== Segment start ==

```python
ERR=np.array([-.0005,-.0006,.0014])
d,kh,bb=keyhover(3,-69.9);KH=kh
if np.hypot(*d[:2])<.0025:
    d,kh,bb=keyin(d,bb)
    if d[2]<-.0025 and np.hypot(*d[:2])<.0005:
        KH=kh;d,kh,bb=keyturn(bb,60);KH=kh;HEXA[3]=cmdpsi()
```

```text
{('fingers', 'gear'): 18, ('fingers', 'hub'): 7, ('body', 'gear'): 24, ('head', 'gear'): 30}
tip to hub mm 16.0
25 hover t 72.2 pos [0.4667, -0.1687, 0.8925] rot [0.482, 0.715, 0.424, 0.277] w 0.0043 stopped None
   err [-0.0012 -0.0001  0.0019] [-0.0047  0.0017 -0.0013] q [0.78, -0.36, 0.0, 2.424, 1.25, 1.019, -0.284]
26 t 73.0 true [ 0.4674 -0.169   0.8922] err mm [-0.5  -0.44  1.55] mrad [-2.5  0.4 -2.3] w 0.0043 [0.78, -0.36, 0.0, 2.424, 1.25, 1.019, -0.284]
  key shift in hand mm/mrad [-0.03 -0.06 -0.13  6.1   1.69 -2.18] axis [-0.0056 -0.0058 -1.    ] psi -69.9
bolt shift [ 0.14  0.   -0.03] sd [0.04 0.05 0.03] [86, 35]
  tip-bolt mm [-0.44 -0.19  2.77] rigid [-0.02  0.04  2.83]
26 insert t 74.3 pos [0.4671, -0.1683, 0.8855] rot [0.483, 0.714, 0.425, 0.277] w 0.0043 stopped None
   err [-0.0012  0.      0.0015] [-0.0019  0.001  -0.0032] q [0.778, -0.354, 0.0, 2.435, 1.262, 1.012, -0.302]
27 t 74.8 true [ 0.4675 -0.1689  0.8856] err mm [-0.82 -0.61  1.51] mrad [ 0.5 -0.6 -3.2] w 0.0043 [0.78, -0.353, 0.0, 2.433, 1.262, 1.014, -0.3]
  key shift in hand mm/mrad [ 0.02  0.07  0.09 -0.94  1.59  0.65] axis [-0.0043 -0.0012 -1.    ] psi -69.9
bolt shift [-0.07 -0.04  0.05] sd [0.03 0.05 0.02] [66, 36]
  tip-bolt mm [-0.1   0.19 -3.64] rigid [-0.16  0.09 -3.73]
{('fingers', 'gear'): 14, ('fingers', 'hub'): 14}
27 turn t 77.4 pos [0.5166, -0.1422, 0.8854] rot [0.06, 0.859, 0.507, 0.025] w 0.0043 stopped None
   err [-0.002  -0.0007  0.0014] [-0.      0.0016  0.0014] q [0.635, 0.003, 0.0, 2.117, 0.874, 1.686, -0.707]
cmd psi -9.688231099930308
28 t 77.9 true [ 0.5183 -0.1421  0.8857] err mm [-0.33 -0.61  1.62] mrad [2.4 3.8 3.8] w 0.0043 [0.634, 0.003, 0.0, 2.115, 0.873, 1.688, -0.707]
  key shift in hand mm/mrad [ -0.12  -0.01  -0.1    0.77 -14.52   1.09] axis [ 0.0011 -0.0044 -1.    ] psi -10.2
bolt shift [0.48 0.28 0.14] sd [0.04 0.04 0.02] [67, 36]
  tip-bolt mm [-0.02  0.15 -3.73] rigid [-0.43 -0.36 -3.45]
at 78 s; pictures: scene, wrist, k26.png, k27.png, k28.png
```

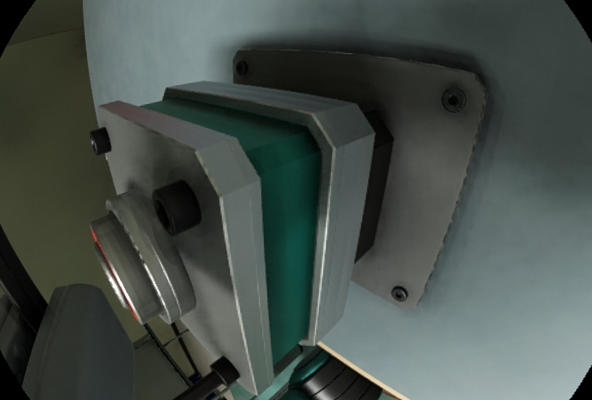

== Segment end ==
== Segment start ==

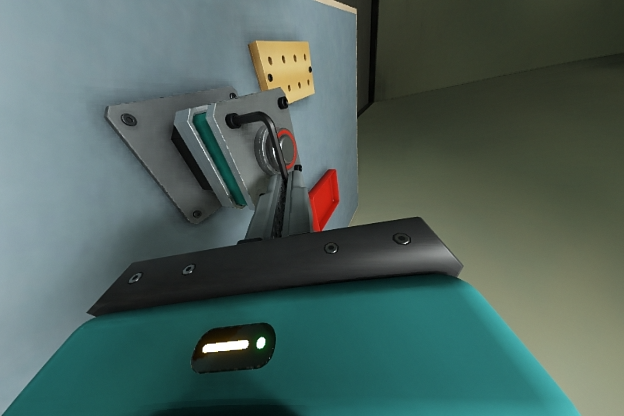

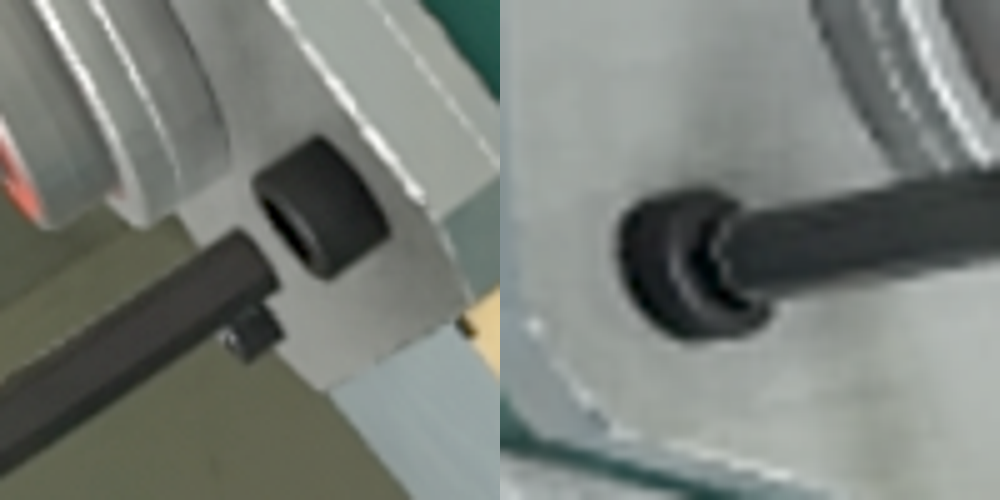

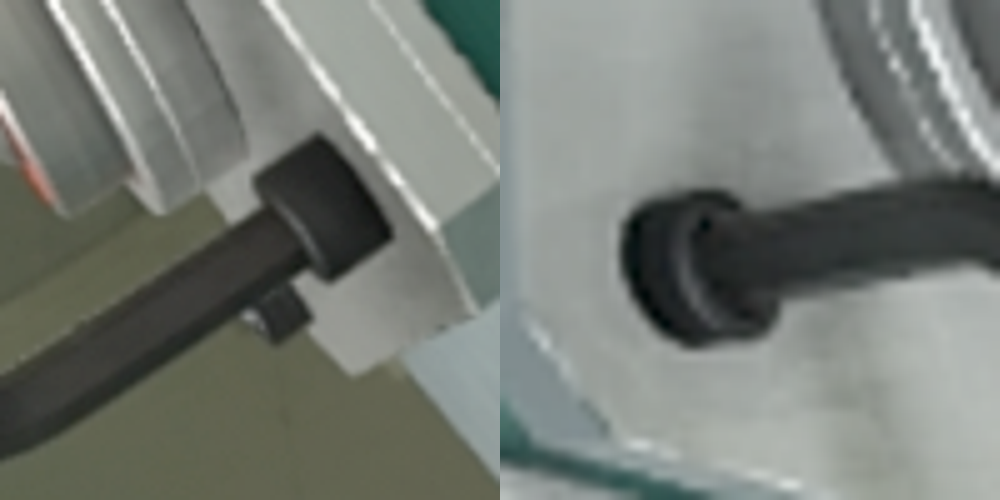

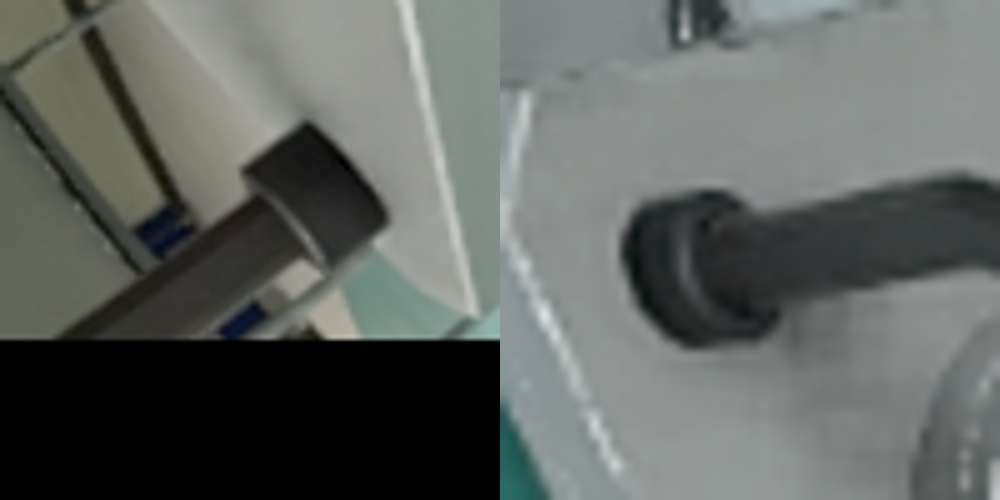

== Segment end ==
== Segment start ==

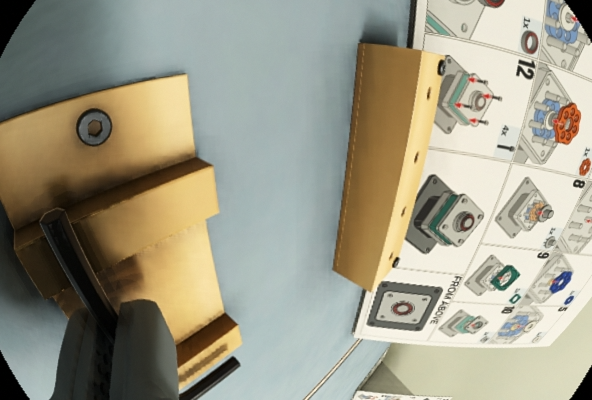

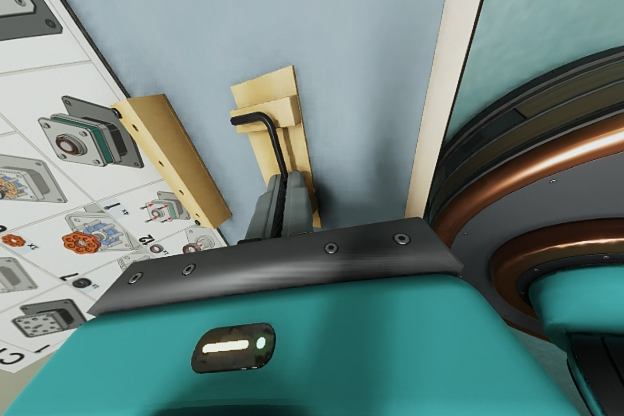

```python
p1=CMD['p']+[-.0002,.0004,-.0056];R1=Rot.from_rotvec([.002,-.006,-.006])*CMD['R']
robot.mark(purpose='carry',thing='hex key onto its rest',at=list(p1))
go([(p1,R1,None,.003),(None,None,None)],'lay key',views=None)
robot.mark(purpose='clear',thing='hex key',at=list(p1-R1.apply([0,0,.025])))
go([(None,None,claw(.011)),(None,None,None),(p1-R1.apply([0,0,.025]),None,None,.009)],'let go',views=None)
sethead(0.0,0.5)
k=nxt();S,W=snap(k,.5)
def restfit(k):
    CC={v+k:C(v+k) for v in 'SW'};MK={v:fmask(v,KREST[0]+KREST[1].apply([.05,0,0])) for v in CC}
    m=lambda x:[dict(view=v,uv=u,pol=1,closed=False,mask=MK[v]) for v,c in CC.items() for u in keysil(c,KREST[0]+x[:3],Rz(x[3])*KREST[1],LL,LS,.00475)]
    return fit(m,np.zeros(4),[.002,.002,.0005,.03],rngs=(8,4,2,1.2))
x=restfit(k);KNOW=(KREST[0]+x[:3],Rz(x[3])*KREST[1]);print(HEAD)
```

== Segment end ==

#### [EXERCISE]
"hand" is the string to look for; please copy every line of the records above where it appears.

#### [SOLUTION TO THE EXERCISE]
  key shift in hand mm/mrad [-0.03 -0.06 -0.13  6.1   1.69 -2.18] axis [-0.0056 -0.0058 -1.    ] psi -69.9
  key shift in hand mm/mrad [ 0.02  0.07  0.09 -0.94  1.59  0.65] axis [-0.0043 -0.0012 -1.    ] psi -69.9
  key shift in hand mm/mrad [ -0.12  -0.01  -0.1    0.77 -14.52   1.09] axis [ 0.0011 -0.0044 -1.    ] psi -10.2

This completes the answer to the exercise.